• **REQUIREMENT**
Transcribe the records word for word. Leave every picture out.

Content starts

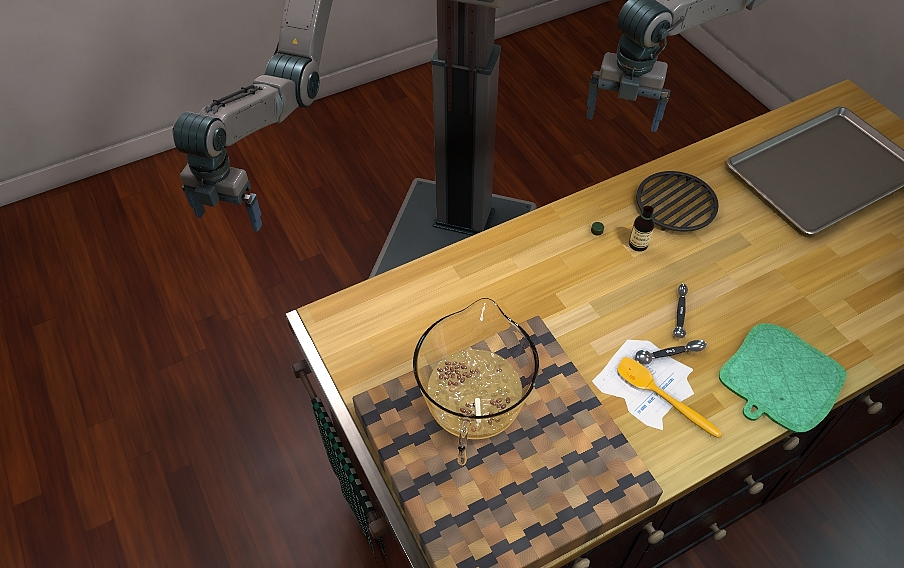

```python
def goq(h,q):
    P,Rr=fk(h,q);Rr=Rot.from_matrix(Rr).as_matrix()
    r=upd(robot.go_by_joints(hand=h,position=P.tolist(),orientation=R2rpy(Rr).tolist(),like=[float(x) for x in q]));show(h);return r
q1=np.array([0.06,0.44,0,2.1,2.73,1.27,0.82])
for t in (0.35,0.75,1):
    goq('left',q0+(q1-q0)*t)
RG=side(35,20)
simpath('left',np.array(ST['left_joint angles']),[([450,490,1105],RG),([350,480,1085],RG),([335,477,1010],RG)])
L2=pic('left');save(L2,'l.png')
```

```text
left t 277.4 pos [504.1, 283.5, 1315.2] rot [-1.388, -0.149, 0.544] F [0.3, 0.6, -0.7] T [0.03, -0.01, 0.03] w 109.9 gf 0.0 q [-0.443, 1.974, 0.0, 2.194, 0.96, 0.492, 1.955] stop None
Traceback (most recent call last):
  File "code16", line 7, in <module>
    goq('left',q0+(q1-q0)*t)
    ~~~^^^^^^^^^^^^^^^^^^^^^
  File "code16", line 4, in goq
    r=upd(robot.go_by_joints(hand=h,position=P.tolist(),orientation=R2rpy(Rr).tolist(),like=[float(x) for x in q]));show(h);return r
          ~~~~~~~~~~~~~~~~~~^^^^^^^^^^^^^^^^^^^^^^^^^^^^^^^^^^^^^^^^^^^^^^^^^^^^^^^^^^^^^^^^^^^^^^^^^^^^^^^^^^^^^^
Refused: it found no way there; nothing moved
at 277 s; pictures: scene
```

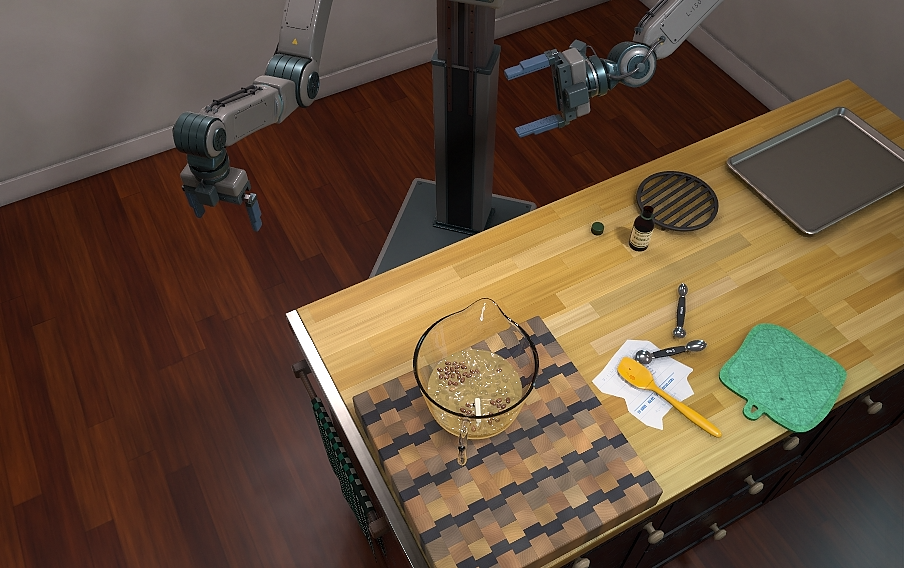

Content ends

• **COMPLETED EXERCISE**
```python
def goq(h,q):
    P,Rr=fk(h,q);Rr=Rot.from_matrix(Rr).as_matrix()
    r=upd(robot.go_by_joints(hand=h,position=P.tolist(),orientation=R2rpy(Rr).tolist(),like=[float(x) for x in q]));show(h);return r
q1=np.array([0.06,0.44,0,2.1,2.73,1.27,0.82])
for t in (0.35,0.75,1):
    goq('left',q0+(q1-q0)*t)
RG=side(35,20)
simpath('left',np.array(ST['left_joint angles']),[([450,490,1105],RG),([350,480,1085],RG),([335,477,1010],RG)])
L2=pic('left');save(L2,'l.png')
```

```text
left t 277.4 pos [504.1, 283.5, 1315.2] rot [-1.388, -0.149, 0.544] F [0.3, 0.6, -0.7] T [0.03, -0.01, 0.03] w 109.9 gf 0.0 q [-0.443, 1.974, 0.0, 2.194, 0.96, 0.492, 1.955] stop None
Traceback (most recent call last):
  File "code16", line 7, in <module>
    goq('left',q0+(q1-q0)*t)
    ~~~^^^^^^^^^^^^^^^^^^^^^
  File "code16", line 4, in goq
    r=upd(robot.go_by_joints(hand=h,position=P.tolist(),orientation=R2rpy(Rr).tolist(),like=[float(x) for x in q]));show(h);return r
          ~~~~~~~~~~~~~~~~~~^^^^^^^^^^^^^^^^^^^^^^^^^^^^^^^^^^^^^^^^^^^^^^^^^^^^^^^^^^^^^^^^^^^^^^^^^^^^^^^^^^^^^^
Refused: it found no way there; nothing moved
at 277 s; pictures: scene
```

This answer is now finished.